The letters referred to run as follows

THE COLLEGE, HITCHIN. March 7th '70

SIR, Having just read your remarkable book on Hereditary Genius, I hope I may be excused for addressing these few lines to say with what extreme interest I have followed your speculations and how, valuable seem to me many of the suggestions you throw out. But what practical result can we hope from any such theories addressed to a society not yet civilised enough to refrain from marriages and. intermarriages in families known to bear the taint of consumption and of madness? Money and position are the only influences that we have yet seen powerful enough to counteract the passion of the hour.

Your very able and original remarks on some of the causes which tended under the sway of the church to deteriorate the race of men, especially in Spain and Italy, seem to me to bear with great force upon some things going on around us now in this country, and still more I believe in America. I mean the various causes which are combining to turn a large number of the ablest and most active women away from marriage. The luxury of modern life pernicious in so many ways has made marriage more difficult, and at the same time made the condition of single women more precarious by making it harder for parents to provide for them. Wider freedom of action and opinion make the conditions of married life with its fearful possibilities of legal oppression more revolting to many women, while the just claim they put forward for freedom to work their own way, and the resistance that claim meets with from the majority create a painful and mischievous sense of antagonism against men. No one would hail more gladly than I should a rebellion against the miserable system which has driven women to marry for subsistence or position, but unfortunately the feeble will still be content to do so. Fathers may still reckon on the larger number of their daughters willingly enough living in idleness till a husband takes them off their hands, and saves them the necessity of providing for their respectable independence-while the abler, the more energetic, the most fit to be the mothers of a better generation will revolt against the injustice of our social arrangements, and struggle singly for an independent position; thereby sacrificing at once the interests of society and some of the highest cravings of their own nature. I hold the individuals to be blameless, but it seems strange that those who watch the workings of society see apparently without an eflbrt at resistance that fatal tide of luxury rise, and rise aided by much that is really refined and by all that is base and coarse in our present civilisation; and take no heed of the probable effects upon another generation of this 'woman movement,' which judiciously met might be made productive of almost unmixed good.

I have written at greater length than I at all intended and can only hope you will excuse my following.the train of thought roused by your speculations.

Believe me, Yours sincerely, EMILY SHIRREFF.

In a postscript the writer gives a number of corrections for a later edition of the Hereditary Genius. It is a misfortune that we have not Francis Galton's reply, but clearly he asked the writer for information on what was to him a novel point. If he hoped for statistical information, it certainly was not forthcoming in 1870.

1 She was on the first Girton College Committee and for a short time took charge of the original college at Hitchin.

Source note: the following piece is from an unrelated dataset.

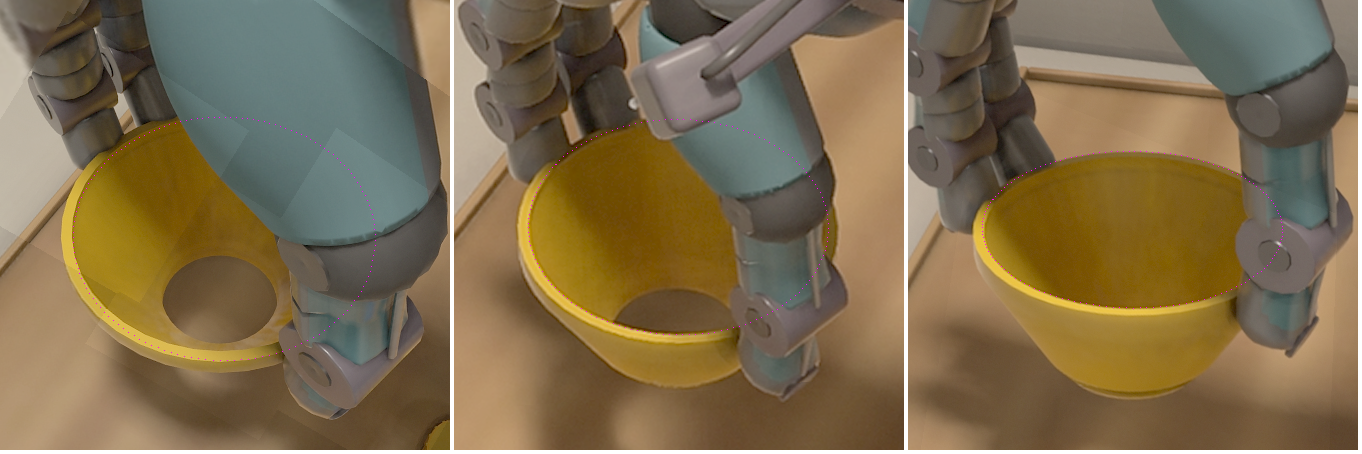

2 The modern 'master' is bound to disappoint the critical mind of the modern disciple in some one or other aspect, and such an occasion came to the present writer on hearing a lecture by Francis Galton many years later on eugenic propagandism. The only special appeal he made to the modern woman-to whom eugenics is a vital interest-was to throw open her house for drawing-room meetings. The suggestion seemed to be out of touch with the modern centre of gravity of women's activities and opinions.